As EDM's influence fades and hip-hop settles into position as pop's foundation, the universe of Latin rhythm and melody is revitalizing the Top 40. Rosalia is the Catalan auteur leading the way. Like many young artists, she's not abandoning her roots, but reimagining them. Her music is rooted in the folkloric, theatrical lineage of flamenco, which she studied seriously for a decade before fashioning her hybrid urban Latin sound. Her 2018 album, El Mal Querer – inspired by a 14th-century novel of "dark love" – won the hearts of critics and influencers, and she went on to collaborate with Latin pop superstar J Balvin on the song "Con Altura," which became a worldwide smash. Rosalia's fluidity in combining experimental and mainstream elements distinguishes her, as does the fact that she sings in Spanish – she's the first artist who performs solely in that language to be nominated as best new artist.
Tank and the Bangas
As much as 21st-century pop often floats forth from an unmoored Internet, it's also generated within local communities whose reach grows through unprecedented platforms. NPR Music's own Tiny Desk is one such platform, as New Orleans collective Tank and the Bangas discovered in the wake of winning our Tiny Desk Contest in 2017. By then, the group, led by slam poet and joy generator Tarriona "Tank" Ball on lead vocals, had come to embody what one writer called "New Orleans now": jazz-kissed but not old-timey, letting the good times roll in ways that acknowledge the complexities of life in an old city always seeking to transcend new problems. This is the kind of band that creates community wherever it goes – the best illustration of the new spin on jam bands that's turned a sometimes-derided genre into the freshest ground out there.

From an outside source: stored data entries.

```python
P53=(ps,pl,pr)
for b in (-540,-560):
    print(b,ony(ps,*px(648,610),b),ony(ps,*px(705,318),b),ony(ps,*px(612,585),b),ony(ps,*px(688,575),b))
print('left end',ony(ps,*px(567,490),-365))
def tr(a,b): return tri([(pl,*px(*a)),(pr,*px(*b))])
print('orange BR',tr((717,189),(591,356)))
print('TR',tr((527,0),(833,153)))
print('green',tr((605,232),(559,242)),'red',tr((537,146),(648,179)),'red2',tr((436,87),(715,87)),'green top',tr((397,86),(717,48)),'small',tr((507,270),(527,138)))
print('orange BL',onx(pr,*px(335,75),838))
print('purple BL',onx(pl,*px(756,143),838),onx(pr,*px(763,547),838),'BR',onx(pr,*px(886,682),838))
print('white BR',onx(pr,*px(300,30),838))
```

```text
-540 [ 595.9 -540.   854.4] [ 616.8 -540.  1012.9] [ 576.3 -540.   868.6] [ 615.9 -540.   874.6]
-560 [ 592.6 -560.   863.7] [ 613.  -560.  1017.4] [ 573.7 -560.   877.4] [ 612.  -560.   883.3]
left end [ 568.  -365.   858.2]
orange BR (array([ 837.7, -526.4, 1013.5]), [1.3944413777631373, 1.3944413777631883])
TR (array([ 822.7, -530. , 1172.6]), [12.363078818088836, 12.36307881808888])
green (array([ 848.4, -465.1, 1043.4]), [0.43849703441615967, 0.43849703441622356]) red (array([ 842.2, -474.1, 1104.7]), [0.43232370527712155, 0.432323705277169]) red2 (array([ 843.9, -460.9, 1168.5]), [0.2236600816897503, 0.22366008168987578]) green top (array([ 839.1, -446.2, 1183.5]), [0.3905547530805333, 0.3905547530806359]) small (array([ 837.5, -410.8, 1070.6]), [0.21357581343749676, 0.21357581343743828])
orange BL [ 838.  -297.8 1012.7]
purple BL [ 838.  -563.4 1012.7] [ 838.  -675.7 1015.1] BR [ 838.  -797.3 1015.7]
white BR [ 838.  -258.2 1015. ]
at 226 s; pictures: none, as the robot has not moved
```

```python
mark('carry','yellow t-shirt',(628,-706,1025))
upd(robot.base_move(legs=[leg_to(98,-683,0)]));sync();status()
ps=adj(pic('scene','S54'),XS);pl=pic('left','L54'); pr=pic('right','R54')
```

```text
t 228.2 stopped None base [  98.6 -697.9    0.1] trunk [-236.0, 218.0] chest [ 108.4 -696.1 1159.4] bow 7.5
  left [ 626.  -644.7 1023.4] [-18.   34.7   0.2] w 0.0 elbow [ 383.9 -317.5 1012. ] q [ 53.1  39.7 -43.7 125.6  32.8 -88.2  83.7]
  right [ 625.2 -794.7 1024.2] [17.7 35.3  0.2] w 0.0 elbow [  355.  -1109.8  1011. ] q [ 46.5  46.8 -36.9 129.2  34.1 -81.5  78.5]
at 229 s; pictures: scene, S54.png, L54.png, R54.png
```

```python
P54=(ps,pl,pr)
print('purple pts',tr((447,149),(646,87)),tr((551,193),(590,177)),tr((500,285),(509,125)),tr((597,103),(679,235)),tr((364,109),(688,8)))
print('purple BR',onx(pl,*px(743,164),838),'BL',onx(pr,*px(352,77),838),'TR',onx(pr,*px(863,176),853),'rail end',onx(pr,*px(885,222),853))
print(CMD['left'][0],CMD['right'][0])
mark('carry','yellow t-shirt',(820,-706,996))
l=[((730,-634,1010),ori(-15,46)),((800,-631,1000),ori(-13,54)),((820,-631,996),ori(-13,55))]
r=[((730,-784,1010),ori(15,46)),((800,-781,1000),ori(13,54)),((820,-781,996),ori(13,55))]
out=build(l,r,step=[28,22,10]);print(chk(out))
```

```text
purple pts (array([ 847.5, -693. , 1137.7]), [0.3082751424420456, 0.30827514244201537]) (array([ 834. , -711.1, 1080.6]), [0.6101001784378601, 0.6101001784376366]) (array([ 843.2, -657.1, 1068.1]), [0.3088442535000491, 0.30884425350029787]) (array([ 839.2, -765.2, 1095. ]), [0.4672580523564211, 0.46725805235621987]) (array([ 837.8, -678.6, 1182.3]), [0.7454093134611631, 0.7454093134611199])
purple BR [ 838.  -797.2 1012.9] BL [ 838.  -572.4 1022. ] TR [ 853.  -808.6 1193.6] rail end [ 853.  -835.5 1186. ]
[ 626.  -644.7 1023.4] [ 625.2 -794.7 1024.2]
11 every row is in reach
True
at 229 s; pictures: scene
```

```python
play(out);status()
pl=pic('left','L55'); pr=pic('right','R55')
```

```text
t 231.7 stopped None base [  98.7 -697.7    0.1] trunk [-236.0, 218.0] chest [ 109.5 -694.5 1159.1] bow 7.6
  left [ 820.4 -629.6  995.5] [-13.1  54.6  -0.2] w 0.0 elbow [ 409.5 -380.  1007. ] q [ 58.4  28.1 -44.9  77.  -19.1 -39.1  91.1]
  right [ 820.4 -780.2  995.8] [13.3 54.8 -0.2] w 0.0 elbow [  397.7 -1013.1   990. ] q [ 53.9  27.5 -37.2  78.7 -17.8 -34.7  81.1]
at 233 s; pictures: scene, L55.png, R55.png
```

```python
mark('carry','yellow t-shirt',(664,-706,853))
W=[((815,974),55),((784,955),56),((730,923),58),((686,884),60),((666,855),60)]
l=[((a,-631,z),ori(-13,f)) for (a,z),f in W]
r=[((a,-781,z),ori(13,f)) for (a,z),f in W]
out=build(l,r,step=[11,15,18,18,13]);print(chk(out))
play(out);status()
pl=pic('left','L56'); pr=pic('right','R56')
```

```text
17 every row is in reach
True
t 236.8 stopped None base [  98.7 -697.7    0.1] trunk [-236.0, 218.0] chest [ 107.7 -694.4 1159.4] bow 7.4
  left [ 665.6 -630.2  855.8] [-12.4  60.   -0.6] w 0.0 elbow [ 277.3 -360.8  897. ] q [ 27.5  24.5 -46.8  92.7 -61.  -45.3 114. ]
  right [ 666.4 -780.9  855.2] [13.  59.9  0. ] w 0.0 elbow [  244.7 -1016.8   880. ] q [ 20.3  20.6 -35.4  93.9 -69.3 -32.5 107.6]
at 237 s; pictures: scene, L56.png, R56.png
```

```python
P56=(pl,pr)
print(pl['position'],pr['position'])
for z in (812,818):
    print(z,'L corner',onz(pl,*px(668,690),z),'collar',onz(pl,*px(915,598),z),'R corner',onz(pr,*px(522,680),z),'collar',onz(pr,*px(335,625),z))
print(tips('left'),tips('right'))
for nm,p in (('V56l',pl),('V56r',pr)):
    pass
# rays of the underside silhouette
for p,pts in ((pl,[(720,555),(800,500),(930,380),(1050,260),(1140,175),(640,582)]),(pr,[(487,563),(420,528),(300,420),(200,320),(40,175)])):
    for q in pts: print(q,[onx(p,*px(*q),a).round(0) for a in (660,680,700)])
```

No new artist stands for the power of reinvention more than the woman born Yolanda Quartey in Bristol in 1984. Before becoming Americana's beloved new sensation following a move to Nashville in 2018, Yola had another life as a pop songwriter in her native England, and a singer with dance-driven acts like Massive Attack. Her first love, however, was country music, a genre she patiently and fiercely made her own, first with the band Phantom Limb and then in solo music that frames her as an inheritor to both Dusty Springfield and Dolly Parton. Working with vintage-sound master Dan Auerbach of The Black Keys, Yola has effortlessly updated classic country soul on her debut album Walk Through Fire; even more powerful are her live performances, which inevitably win legions of new fans. With country at a crossroads, Yola is a major force in illustrating what the genre can be at its most authentically American.